A healthy LinkedIn funnel from a well-targeted list of 1,000.
Now read your own against it. The diagnosis is usually one of three things:
- Low acceptance (under 25%). The problem is upstream: your targeting, your profile, or your connection note. The message after connecting cannot fix a list that never accepts.
- Good acceptance, low replies. People accept but do not engage. That is a message problem. Your opener is generic or your timing is off.
- Good replies, few positive ones. People answer but say no. That is a targeting precision problem. You are reaching the wrong people, or the right people at the wrong moment.
One caution that does not show up in the funnel: if your numbers suddenly crater across the board, check account health before you rewrite anything. LinkedIn throttles profiles that look automated, and a restricted account quietly tanks every metric at once. We cover the warning signs in our piece on restricted LinkedIn accounts. Running outreach on a dedicated account, paced like a human, is how you keep that variable out of the equation entirely.
Key takeaways
- 2026 averages: ~28 to 30% acceptance, 10.4% reply rate after connecting. Good is 35%+ and 25%+.

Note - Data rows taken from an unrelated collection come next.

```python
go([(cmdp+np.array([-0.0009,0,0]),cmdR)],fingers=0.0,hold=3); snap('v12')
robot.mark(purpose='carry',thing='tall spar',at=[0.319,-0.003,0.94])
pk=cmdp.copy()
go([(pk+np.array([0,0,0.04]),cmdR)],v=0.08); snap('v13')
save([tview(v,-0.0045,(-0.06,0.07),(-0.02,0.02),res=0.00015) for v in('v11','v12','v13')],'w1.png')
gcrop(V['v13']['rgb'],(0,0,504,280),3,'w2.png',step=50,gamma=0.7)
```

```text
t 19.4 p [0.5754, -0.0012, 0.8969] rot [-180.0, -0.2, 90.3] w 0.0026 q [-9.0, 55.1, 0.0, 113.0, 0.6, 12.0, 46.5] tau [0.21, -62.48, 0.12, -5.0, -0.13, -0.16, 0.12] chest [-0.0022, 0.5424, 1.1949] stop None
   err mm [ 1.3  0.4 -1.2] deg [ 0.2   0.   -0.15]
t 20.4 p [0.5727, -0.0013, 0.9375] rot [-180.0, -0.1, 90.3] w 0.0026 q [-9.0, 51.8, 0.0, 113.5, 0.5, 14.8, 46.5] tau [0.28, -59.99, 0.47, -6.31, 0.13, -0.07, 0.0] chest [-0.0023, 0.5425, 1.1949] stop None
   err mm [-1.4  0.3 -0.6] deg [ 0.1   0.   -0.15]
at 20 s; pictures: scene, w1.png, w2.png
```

- Track positive replies and meetings booked, not raw reply rate. Strong is 5 to 8% positive of sends.
- Connection-note replies fell 37% in a year because generic templates flooded the channel.
- Benchmark against your own industry: recruiting runs 18 to 25% replies, software 8 to 9%.
- The levers that beat the benchmark: a real message, signal timing, follow-ups, brevity. Not volume.
- Read the ratios to find your leak: low acceptance is targeting, low replies is the message, low positives is precision.